Произошедшее лишило Казу наивности и украло ее улыбку. Она стала бессмысленно бродить везде, как лунатик, и днем, и ночью. Потеряла способность концентрироваться на чем-то. Как-то раз она вышла на середину дороги и ее чуть не сбила машина, а однажды Казу оказалась на середине реки зимой. Но Казу никогда осознанно не стремилась к самоубийству. Это было ее подсознательным желанием. В глубине души Казу постоянно винила себя.
Как-то раз, через три года после того, что произошло, она стояла на железнодорожном переезде. Ничто в выражении ее лица не указывало на желание умереть. Она безразлично смотрела на мигающие сигнальные огни у шлагбаума.
Заходящее солнце окрасило город в оранжевый цвет. Позади Казу стояли мать с ребенком, тоже ожидая, когда шлагбаум поднимется. Они возвращались из магазина с покупками. Рядом была группа студентов, которые шли домой. Из толпы людей донесся детский голосок:
– Мамочка, прости меня.
Это был обычный разговор матери и ребенка.
Казу какое-то мгновение стояла, глядя на них.
– Мама, – пробормотала она и побрела к железнодорожному переезду, словно ее тянуло туда на невидимой нити.
И тогда…
– Можно мне с тобой?
Кто-то тихо подошел к ней и сейчас стоял рядом. Это была Кинуйо, учительница из художественной школы по соседству. Она случайно оказалась в кофейне в тот день, когда Канаме вернулась в прошлое. Кинуйо было больно видеть, как улыбка исчезла с лица Казу в тот судьбоносный день, и с тех пор женщина постоянно находилась где-то неподалеку от девочки, присматривая за ней.
Но до этого дня, что бы она ни говорила Казу, ее слова не доходили до сердца ребенка. Когда учительница спросила: «Можно мне с тобой?», – она имела в виду свое желание быть вместе с этой девочкой, которая страдала.
В детстве Казу мучилась из-за того, что считала себя виноватой в смерти матери. Кинуйо думала, что если девочка не сможет избавиться от этих чувств, то им вместе нужно будет пойти туда, где была ее мать, и преклонить перед ней головы.
Но Казу отреагировала на ее слова совсем не так, как она ожидала. Из глаз девочки хлынули слезы, и впервые со дня смерти Канаме Казу зарыдала в голос. Кинуйо не понимала, как смогла достучаться до ее сердца. Она только знала, что девочка страдала в одиночку и не хотела умирать.
Они стояли рядом с железнодорожными путями вместе, слушая, как с ревом и свистом несутся мимо поезда. Кинуйо крепко обнимала Казу и гладила ее по голове, пока та не успокоилась.
Прошло время, и вот их обеих поглотила вечерняя тьма.
После того дня Казу снова стала наливать кофе тем посетителям, которые желали вернуться в прошлое.
Донг, донг…
Часы, висящие в центре стены, пробили два часа.

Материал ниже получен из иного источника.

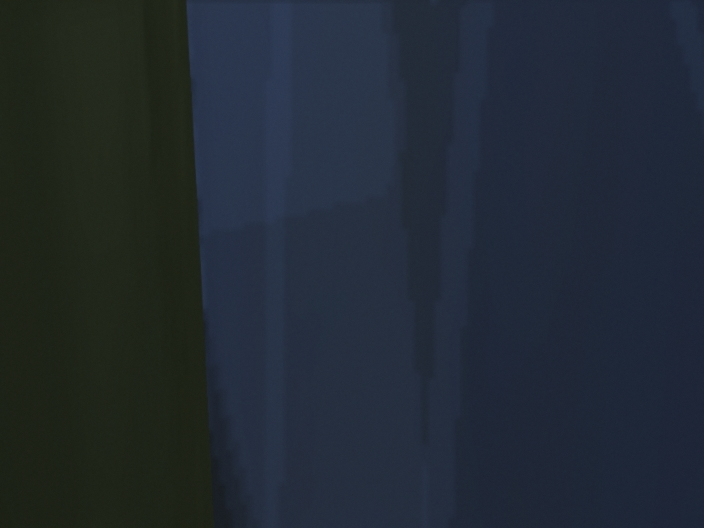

Была середина ночи. Стояла тишина. На потолке медленно кружился вентилятор. Канаме, как обычно, тихо читала роман, который принесла ей Казу.
Официантка, стоя совершенно неподвижно, напоминала героиню на картине. Только одинокая слеза катилась у нее по щеке.
История IV
Муж и жена
Весной люди часто чувствуют себя счастливыми, особенно если зима была холодной.
Но трудно точно сказать, когда именно наступает это время года. Нет такого дня, когда становится ясно, что один сезон уже закончился и пришел следующий. Весна прячется внутри зимы. Мы чувствуем ее приближение, видим ее и ощущаем кожей и остальными органами чувств. Она скрывается в свежих бутонах, в нежном дуновении ветерка и теплом прикосновении лучей солнца. Весна существует вместе с зимой.
– Ты все еще думаешь о Канаме? – спросил Нагаре Токита, словно разговаривая сам с собой. Он сидел у барной стойки на высоком стуле и ловко складывал журавликов[8] из салфеток.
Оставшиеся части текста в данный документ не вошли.